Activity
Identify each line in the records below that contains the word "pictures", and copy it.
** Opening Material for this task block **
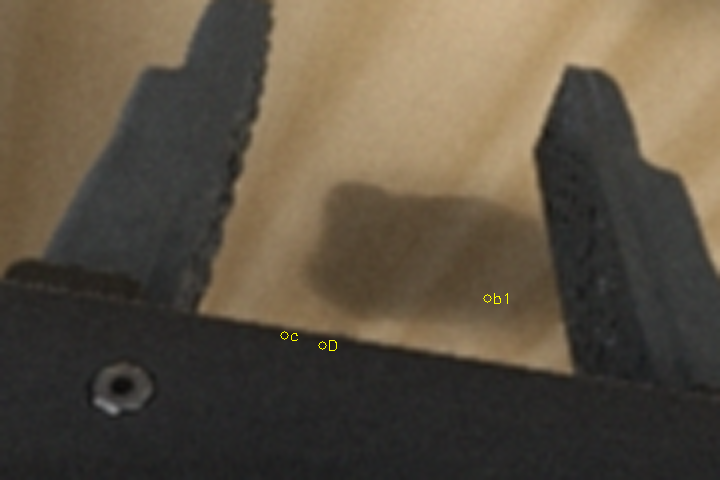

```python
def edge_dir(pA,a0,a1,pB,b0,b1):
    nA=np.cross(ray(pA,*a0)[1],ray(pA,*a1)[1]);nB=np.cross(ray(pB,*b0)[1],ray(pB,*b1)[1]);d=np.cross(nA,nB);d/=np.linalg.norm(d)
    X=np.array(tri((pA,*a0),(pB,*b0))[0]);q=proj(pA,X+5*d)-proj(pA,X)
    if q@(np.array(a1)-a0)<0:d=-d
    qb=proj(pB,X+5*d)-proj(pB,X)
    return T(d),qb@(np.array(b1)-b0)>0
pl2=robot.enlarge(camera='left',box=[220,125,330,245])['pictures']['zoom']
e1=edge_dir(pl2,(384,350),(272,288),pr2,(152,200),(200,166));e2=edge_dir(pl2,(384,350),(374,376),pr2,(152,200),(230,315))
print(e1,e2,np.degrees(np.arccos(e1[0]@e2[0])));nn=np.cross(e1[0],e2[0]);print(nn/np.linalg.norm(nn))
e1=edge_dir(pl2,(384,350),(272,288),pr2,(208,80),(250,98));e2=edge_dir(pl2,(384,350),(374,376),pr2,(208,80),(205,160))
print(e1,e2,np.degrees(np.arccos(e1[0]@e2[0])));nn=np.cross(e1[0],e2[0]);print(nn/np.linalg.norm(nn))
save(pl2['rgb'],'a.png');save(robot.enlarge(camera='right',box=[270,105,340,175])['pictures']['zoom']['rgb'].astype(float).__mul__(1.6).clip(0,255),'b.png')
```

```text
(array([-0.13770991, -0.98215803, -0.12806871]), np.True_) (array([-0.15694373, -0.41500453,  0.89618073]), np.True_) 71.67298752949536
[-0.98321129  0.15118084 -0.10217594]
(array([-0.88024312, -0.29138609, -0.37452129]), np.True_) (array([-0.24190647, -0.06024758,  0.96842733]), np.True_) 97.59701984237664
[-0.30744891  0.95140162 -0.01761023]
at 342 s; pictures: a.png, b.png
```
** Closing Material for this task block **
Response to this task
pl2=robot.enlarge(camera='left',box=[220,125,330,245])['pictures']['zoom']
save(pl2['rgb'],'a.png');save(robot.enlarge(camera='right',box=[270,105,340,175])['pictures']['zoom']['rgb'].astype(float).__mul__(1.6).clip(0,255),'b.png')
at 342 s; pictures: a.png, b.png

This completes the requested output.